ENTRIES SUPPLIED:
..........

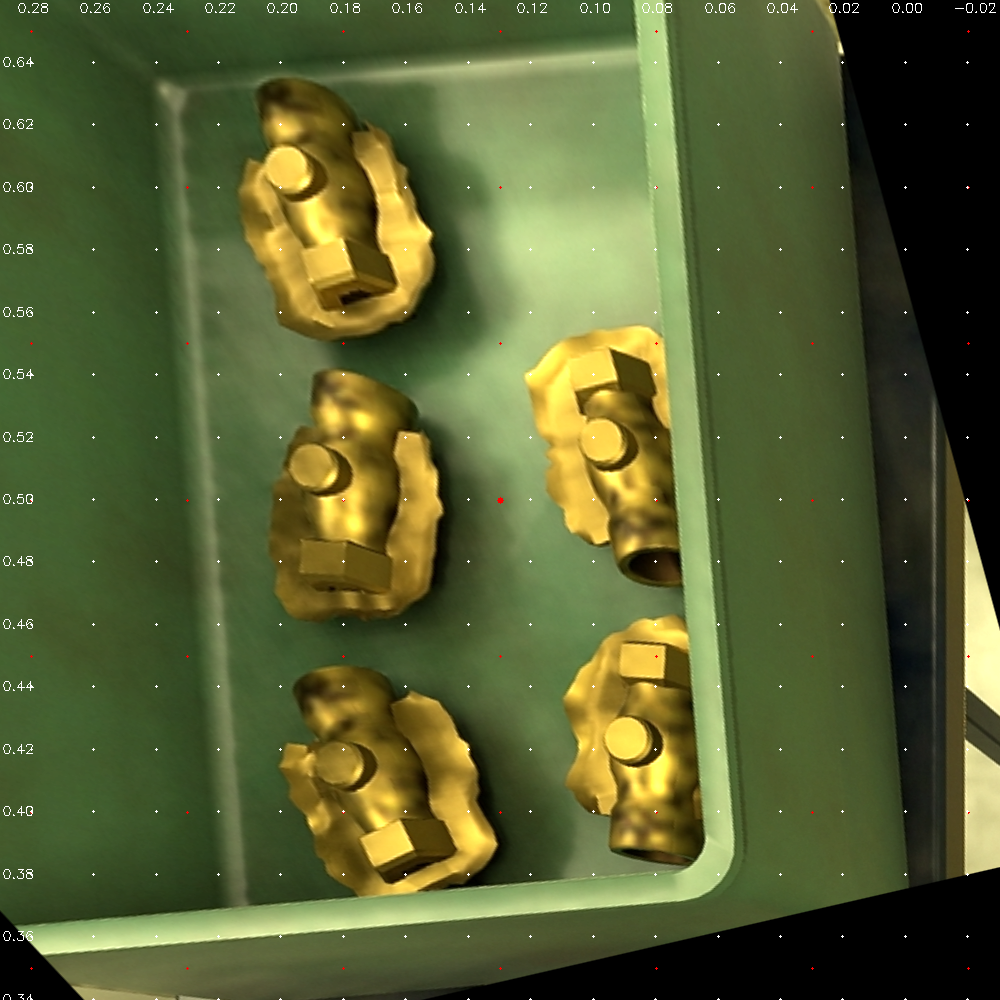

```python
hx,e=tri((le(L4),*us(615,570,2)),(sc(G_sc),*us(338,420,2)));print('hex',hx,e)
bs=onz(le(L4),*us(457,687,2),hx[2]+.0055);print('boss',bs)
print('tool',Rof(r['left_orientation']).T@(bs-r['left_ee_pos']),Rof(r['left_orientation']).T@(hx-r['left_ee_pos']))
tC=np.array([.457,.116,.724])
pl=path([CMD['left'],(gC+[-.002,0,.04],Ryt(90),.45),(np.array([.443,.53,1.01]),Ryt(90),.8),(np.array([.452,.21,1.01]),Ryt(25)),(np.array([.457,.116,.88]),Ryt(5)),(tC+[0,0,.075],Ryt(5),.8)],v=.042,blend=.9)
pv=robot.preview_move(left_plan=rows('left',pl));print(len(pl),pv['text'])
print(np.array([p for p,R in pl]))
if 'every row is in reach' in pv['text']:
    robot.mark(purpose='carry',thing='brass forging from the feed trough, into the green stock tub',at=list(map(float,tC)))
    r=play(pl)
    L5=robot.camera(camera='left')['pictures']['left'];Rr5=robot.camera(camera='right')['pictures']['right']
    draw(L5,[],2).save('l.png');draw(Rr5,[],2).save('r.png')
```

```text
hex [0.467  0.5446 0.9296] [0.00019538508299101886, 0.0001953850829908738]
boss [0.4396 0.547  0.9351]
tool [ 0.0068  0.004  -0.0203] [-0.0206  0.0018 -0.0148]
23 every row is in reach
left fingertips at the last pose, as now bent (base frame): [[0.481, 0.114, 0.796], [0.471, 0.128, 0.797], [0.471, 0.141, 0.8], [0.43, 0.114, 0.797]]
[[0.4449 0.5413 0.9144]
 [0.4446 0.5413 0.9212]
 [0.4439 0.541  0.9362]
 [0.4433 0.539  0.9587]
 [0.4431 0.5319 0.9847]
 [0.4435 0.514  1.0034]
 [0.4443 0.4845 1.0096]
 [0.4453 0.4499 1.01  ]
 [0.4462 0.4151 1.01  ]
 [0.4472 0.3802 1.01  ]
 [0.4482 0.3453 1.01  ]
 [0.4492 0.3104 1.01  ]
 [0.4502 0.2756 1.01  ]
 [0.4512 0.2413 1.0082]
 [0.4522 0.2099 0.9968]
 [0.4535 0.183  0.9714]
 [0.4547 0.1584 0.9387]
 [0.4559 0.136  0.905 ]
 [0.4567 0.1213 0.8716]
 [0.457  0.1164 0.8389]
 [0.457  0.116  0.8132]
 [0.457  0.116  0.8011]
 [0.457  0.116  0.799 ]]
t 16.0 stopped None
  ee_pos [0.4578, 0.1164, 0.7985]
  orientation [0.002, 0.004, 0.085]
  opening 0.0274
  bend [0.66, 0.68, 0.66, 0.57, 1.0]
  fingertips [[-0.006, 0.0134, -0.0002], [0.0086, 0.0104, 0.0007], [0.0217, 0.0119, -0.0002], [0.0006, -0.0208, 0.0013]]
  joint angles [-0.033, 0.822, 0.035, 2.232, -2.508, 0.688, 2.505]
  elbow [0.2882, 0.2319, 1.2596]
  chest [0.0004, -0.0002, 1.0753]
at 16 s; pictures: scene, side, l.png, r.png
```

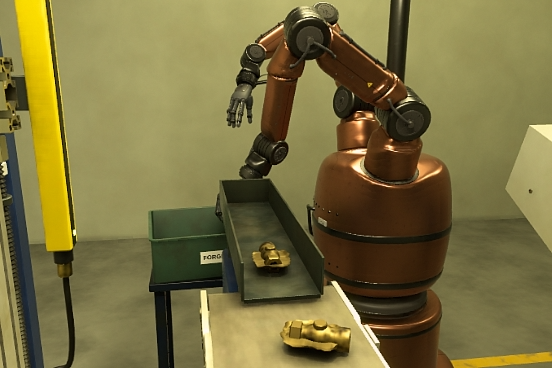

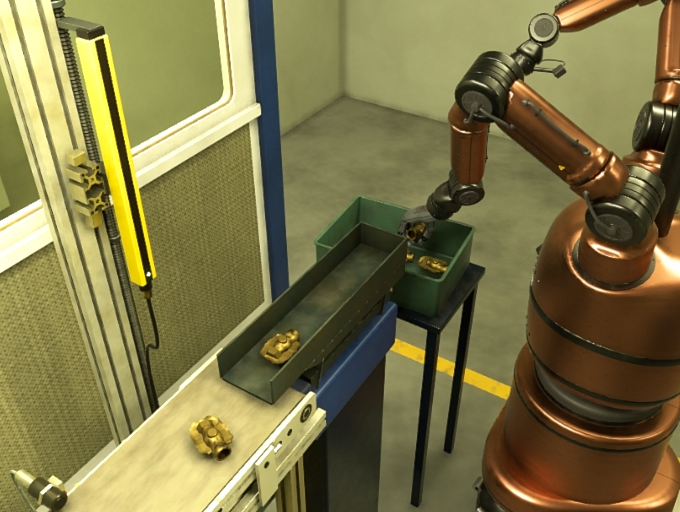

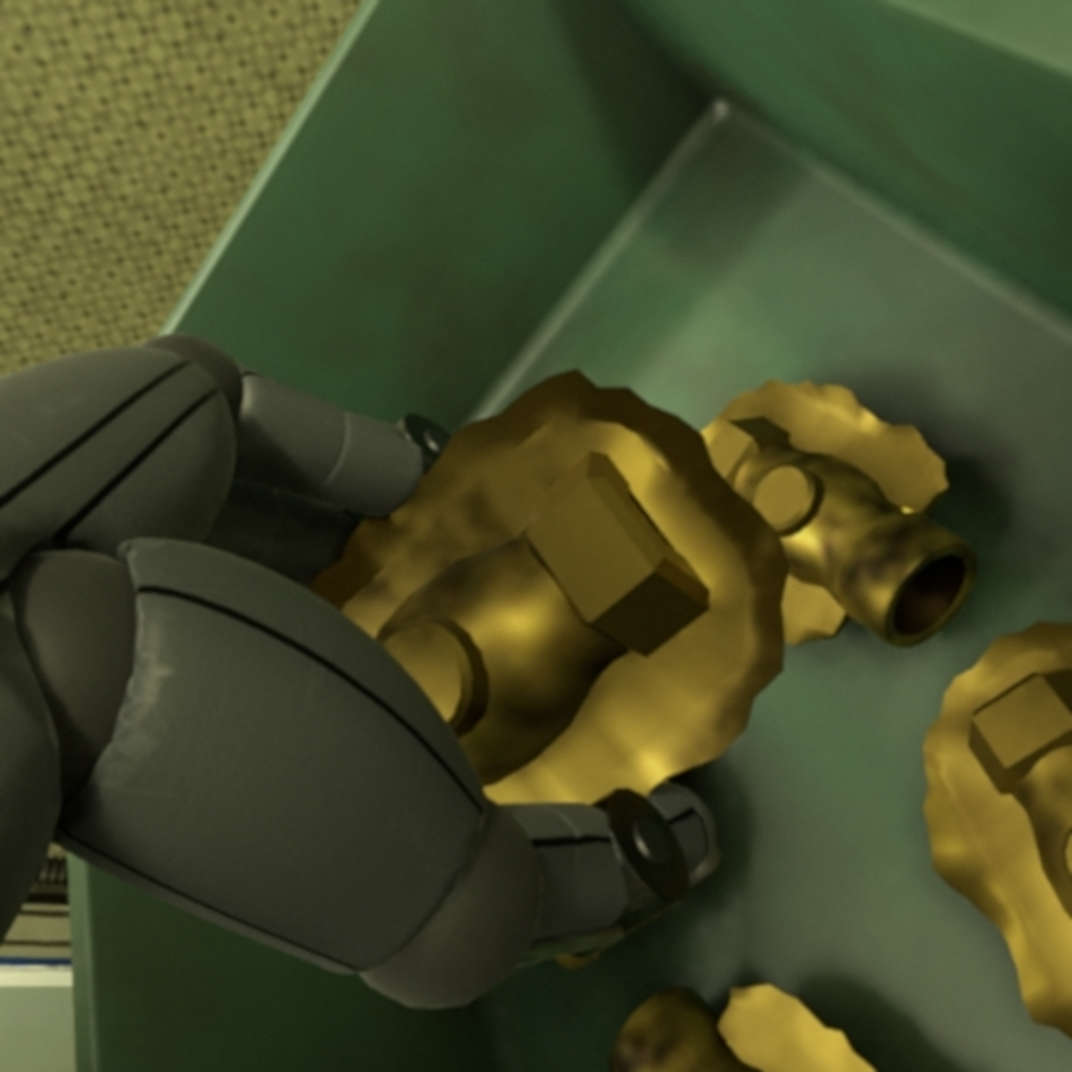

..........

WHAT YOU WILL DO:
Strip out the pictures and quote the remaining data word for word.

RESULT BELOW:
```python
hx,e=tri((le(L4),*us(615,570,2)),(sc(G_sc),*us(338,420,2)));print('hex',hx,e)
bs=onz(le(L4),*us(457,687,2),hx[2]+.0055);print('boss',bs)
print('tool',Rof(r['left_orientation']).T@(bs-r['left_ee_pos']),Rof(r['left_orientation']).T@(hx-r['left_ee_pos']))
tC=np.array([.457,.116,.724])
pl=path([CMD['left'],(gC+[-.002,0,.04],Ryt(90),.45),(np.array([.443,.53,1.01]),Ryt(90),.8),(np.array([.452,.21,1.01]),Ryt(25)),(np.array([.457,.116,.88]),Ryt(5)),(tC+[0,0,.075],Ryt(5),.8)],v=.042,blend=.9)
pv=robot.preview_move(left_plan=rows('left',pl));print(len(pl),pv['text'])
print(np.array([p for p,R in pl]))
if 'every row is in reach' in pv['text']:
    robot.mark(purpose='carry',thing='brass forging from the feed trough, into the green stock tub',at=list(map(float,tC)))
    r=play(pl)
    L5=robot.camera(camera='left')['pictures']['left'];Rr5=robot.camera(camera='right')['pictures']['right']
    draw(L5,[],2).save('l.png');draw(Rr5,[],2).save('r.png')
```

```text
hex [0.467  0.5446 0.9296] [0.00019538508299101886, 0.0001953850829908738]
boss [0.4396 0.547  0.9351]
tool [ 0.0068  0.004  -0.0203] [-0.0206  0.0018 -0.0148]
23 every row is in reach
left fingertips at the last pose, as now bent (base frame): [[0.481, 0.114, 0.796], [0.471, 0.128, 0.797], [0.471, 0.141, 0.8], [0.43, 0.114, 0.797]]
[[0.4449 0.5413 0.9144]
 [0.4446 0.5413 0.9212]
 [0.4439 0.541  0.9362]
 [0.4433 0.539  0.9587]
 [0.4431 0.5319 0.9847]
 [0.4435 0.514  1.0034]
 [0.4443 0.4845 1.0096]
 [0.4453 0.4499 1.01  ]
 [0.4462 0.4151 1.01  ]
 [0.4472 0.3802 1.01  ]
 [0.4482 0.3453 1.01  ]
 [0.4492 0.3104 1.01  ]
 [0.4502 0.2756 1.01  ]
 [0.4512 0.2413 1.0082]
 [0.4522 0.2099 0.9968]
 [0.4535 0.183  0.9714]
 [0.4547 0.1584 0.9387]
 [0.4559 0.136  0.905 ]
 [0.4567 0.1213 0.8716]
 [0.457  0.1164 0.8389]
 [0.457  0.116  0.8132]
 [0.457  0.116  0.8011]
 [0.457  0.116  0.799 ]]
t 16.0 stopped None
  ee_pos [0.4578, 0.1164, 0.7985]
  orientation [0.002, 0.004, 0.085]
  opening 0.0274
  bend [0.66, 0.68, 0.66, 0.57, 1.0]
  fingertips [[-0.006, 0.0134, -0.0002], [0.0086, 0.0104, 0.0007], [0.0217, 0.0119, -0.0002], [0.0006, -0.0208, 0.0013]]
  joint angles [-0.033, 0.822, 0.035, 2.232, -2.508, 0.688, 2.505]
  elbow [0.2882, 0.2319, 1.2596]
  chest [0.0004, -0.0002, 1.0753]
at 16 s; pictures: scene, side, l.png, r.png
```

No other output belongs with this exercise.